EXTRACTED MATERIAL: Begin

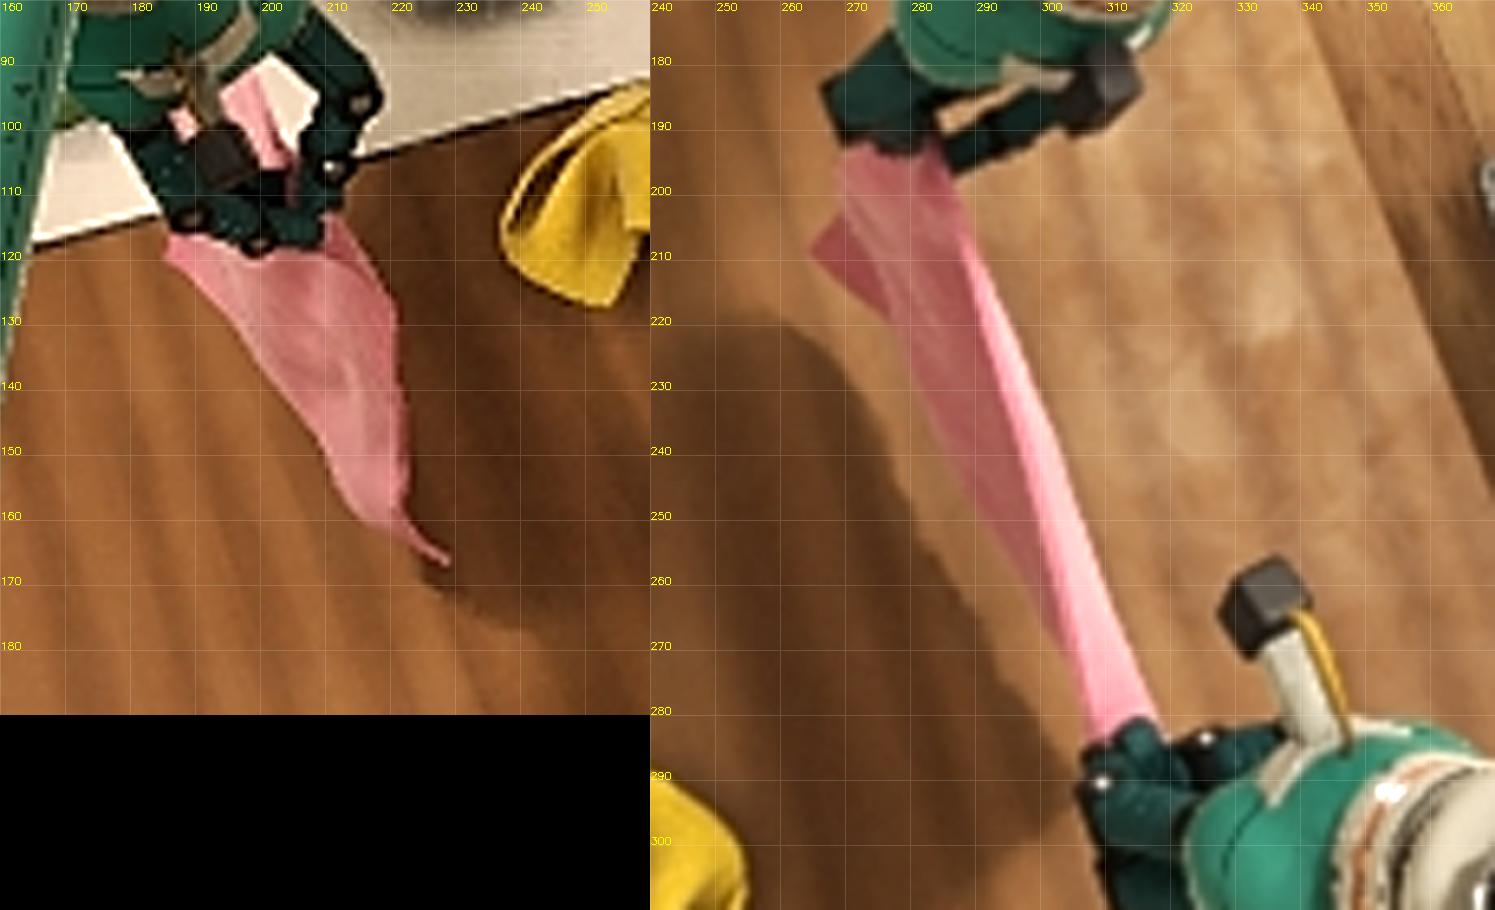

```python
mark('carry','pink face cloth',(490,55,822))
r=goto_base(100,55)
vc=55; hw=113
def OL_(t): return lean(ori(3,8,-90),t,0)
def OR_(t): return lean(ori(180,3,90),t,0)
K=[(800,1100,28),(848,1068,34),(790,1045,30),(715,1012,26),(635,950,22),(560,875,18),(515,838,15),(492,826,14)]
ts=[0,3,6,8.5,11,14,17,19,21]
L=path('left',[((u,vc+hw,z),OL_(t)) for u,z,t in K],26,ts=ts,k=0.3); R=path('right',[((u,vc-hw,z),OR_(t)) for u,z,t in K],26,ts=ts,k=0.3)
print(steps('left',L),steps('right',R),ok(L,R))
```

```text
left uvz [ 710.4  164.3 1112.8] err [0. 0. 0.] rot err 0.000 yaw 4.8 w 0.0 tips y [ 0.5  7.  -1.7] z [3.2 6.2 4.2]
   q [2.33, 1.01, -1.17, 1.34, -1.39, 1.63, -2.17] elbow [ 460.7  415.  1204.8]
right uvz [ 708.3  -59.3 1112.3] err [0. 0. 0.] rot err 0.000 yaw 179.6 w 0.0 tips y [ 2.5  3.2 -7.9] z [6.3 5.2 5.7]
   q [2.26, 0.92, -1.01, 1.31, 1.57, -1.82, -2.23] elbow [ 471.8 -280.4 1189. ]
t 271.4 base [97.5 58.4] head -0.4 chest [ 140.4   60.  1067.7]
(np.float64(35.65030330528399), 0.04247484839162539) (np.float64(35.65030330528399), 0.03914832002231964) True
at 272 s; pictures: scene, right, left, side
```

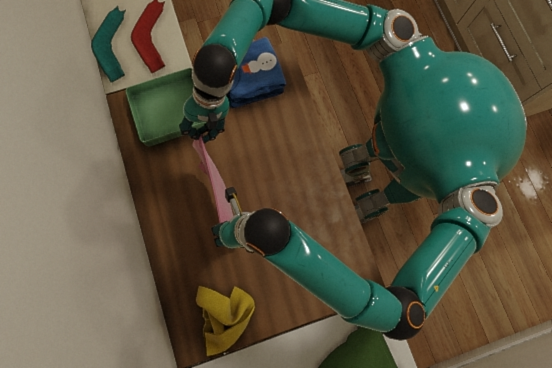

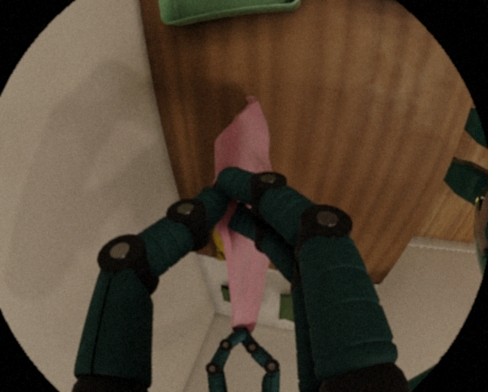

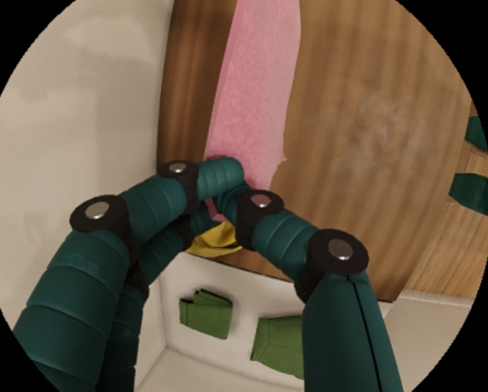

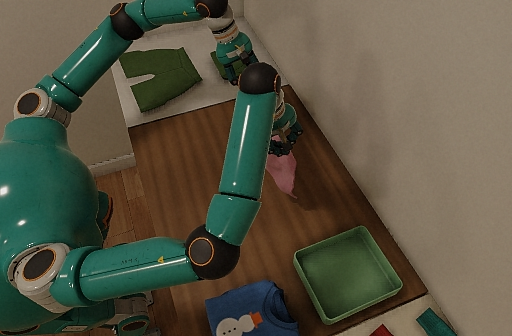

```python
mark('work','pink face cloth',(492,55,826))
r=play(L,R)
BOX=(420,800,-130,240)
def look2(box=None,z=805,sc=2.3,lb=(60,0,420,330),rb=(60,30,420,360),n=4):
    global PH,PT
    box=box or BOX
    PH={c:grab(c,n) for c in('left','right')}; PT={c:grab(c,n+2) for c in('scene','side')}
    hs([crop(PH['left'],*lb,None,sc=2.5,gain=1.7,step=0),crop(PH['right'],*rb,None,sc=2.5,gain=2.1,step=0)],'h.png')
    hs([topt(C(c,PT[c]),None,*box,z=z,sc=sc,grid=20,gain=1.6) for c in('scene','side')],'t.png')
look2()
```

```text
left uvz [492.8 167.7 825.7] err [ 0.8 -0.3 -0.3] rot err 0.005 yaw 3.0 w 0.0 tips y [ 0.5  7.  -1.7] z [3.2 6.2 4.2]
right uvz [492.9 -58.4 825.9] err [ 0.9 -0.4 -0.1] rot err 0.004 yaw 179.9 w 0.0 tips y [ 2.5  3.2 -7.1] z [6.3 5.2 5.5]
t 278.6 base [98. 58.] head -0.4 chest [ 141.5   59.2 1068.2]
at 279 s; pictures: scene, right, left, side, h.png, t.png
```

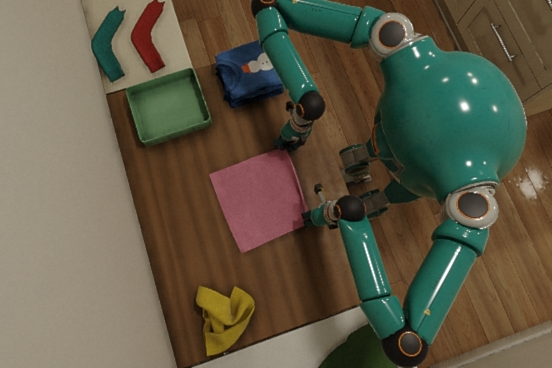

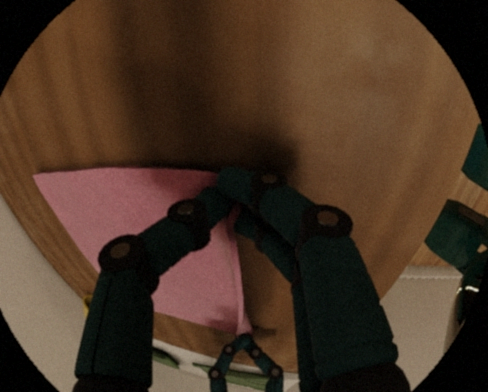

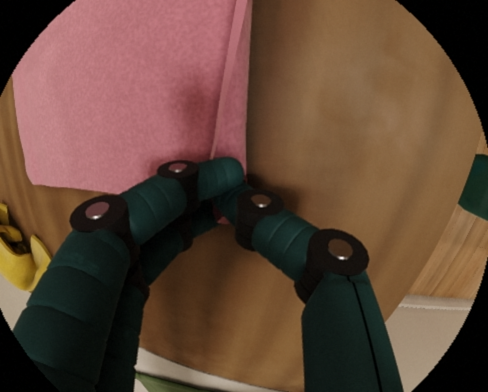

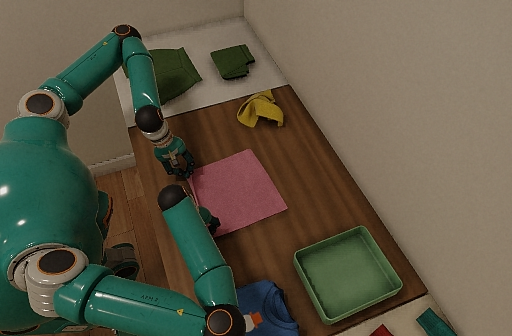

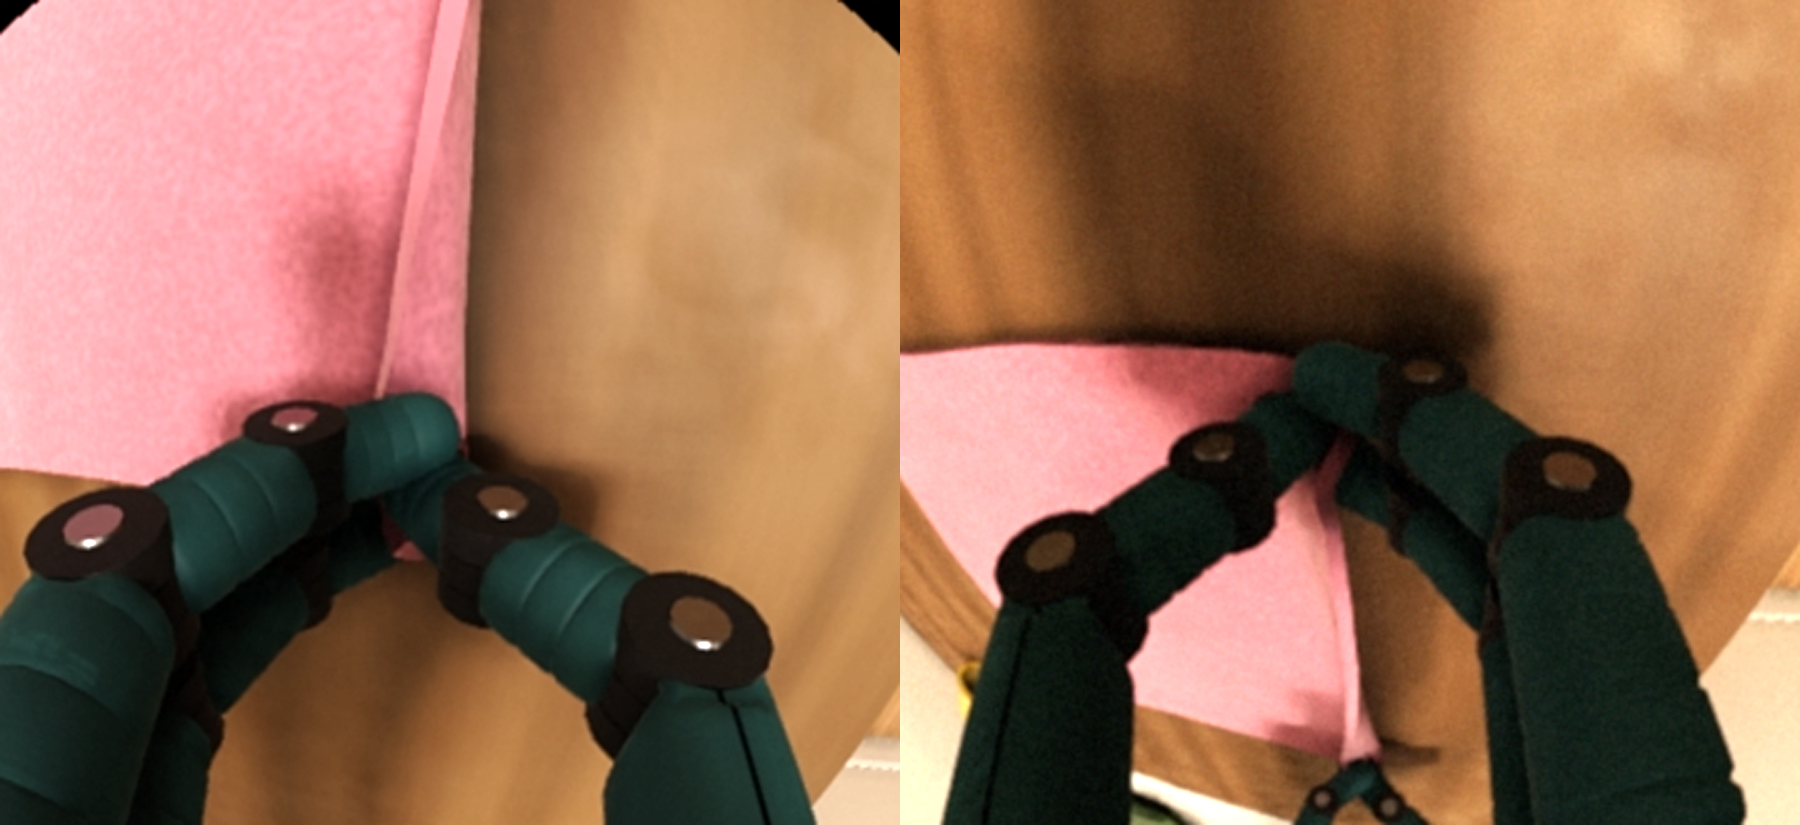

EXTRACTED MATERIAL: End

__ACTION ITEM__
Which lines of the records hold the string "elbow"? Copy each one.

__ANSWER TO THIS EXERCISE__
   q [2.33, 1.01, -1.17, 1.34, -1.39, 1.63, -2.17] elbow [ 460.7  415.  1204.8]
   q [2.26, 0.92, -1.01, 1.31, 1.57, -1.82, -2.23] elbow [ 471.8 -280.4 1189. ]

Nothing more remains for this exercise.